FOOD SECURITY
THE BREADBASKET FAILURES
Akila Wijerathna highlights the food system woes unearthed by the pandemic
The COVID-19 outbreak has revealed contradictions in the modern food system – and presented an opportunity to recognise the critical socioeconomic roles played by food supply chains.
Workers engaged in the system are in a precarious position, and lack adequate pay and healthcare benefits but are asked to take risks to ensure food is available for people to consume.
Food systems comprise all the processes associated with production and utilisation – i.e. growing, harvesting, packing, processing, transporting, marketing, consuming and disposing of food remains.
These activities need inputs, and result in products and services, income and access to food, as well as environmental impacts. A food system operates in and is influenced by social, political, cultural, technological, economic and natural environments.
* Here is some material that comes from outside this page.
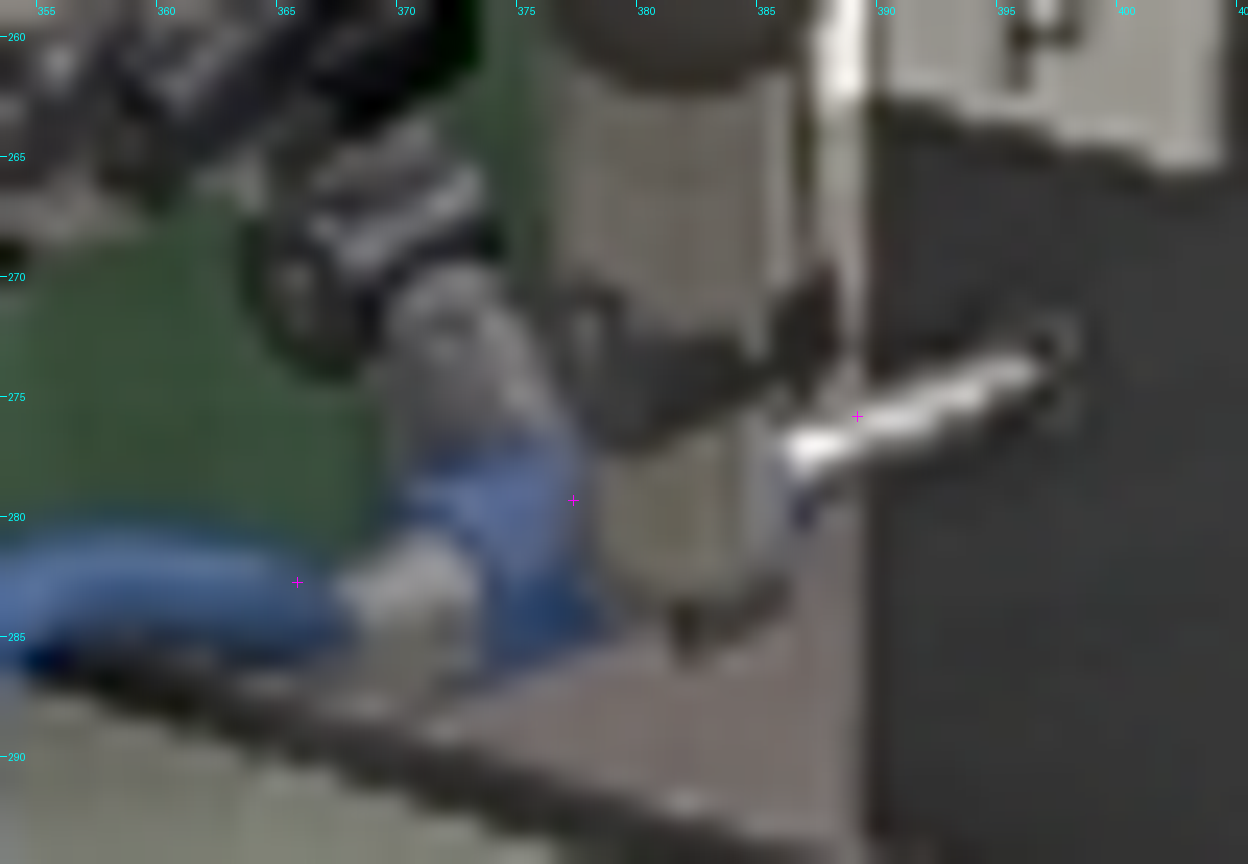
As new research indicates, power and control over food globally have become so highly concentrated that large profit oriented multinationals are influential in shaping critical decisions regarding how food is produced, traded and marketed.
Some consider such businesses to be necessary on the grounds that the increase in production and distribution is a prerequisite for global food security.
Meanwhile, it is undeniable that the global food system developed over the past half century is unsustainable.
The increasing incidence of monoculture farming with swaths of single crops grown over enormous areas is heavily dependent on synthetic fertilisers, pesticides and antibiotics. These in turn lead to a loss of biodiversity, environmental pollution and increasing fossil fuel dependency.
Several impending disasters are converging on the food supply, any of which could be catastrophic.
The climate breakdown threatens to cause what scientists refer to as ‘multiple breadbasket failures.’ The UN forecasts that feeding the world will require a 20 percent expansion in agriculture’s global water use by 2050. A global soil crisis threatens the basis of our subsistence as great tracts of arable land lose fertility through erosion, compaction and contamination.
Meanwhile, crucial phosphate supplies are dwindling rapidly. The collapse of insect populations hints at a global ecological meltdown threatening catastrophic pollination failures.
It is hard to see how farming can feed us all until 2050, let alone the end of the century and beyond.
Additionally, the food sector is facing unprecedented challenges in production, demand and regulations stemming from consumer trends. An increasing focus on sustainability, health and freshness in recent years has placed pressure on the sector to innovate.
Besides this, as the organic food trend reached its peak and began commoditising, another trend appeared to take its place – viz. plant based, meatless, animal free products and so on.
Fixing the broken agriculture system can inject renewed energy and momentum into our quest for a more inclusive and sustainable economy. Addressing the core issues at the heart of the food challenge offers an opportunity to tackle many of the broader risks we face.
Collectively, we have the tools, resources and new knowledge, to summon the political will and courage to act. Therefore, transforming how we use
natural resources in agriculture plays a major role in addressing three critical planetary boundaries.
In recent years, agro-tech innovators have developed exciting ways to harness technology to enhance the world’s food supply.
Such innovations are protecting crops and maximising output, enabling structural changes that could achieve important sustainability goals of lowering greenhouse gasses, reducing water use, ending deforestation and potentially even sequestering carbon back into the soil.
The opportunity to utilise technology to improve food is massive; and this extends to increasing usage and decreasing waste as being vital to minimising the environmental impacts of a growing human population.
Currently, many smallholders lack the means and support to gain from growing food demand. Initiating and sustaining a process of inclusive transformation requires supporting their market access by investing in basic infrastructure, creating market incentives and promoting inclusive agribusiness models.
But it is as important to invest in intermediate supply chains where millions of SMEs already operate in food processing, storage, logistics and distribution.
Furthermore, women make a significant contribution throughout food systems but are often not formally recognised and face constraints that prevent engagement on equitable terms. Increasing their decision-making power, and control over resources and assets, could help empower them to contribute to food systems in ways that benefit both men and women.
Most of all, government policies and regulations play an important role in shaping food and agricultural activities. However, food sharing initiatives often struggle to gain visibility among policy makers.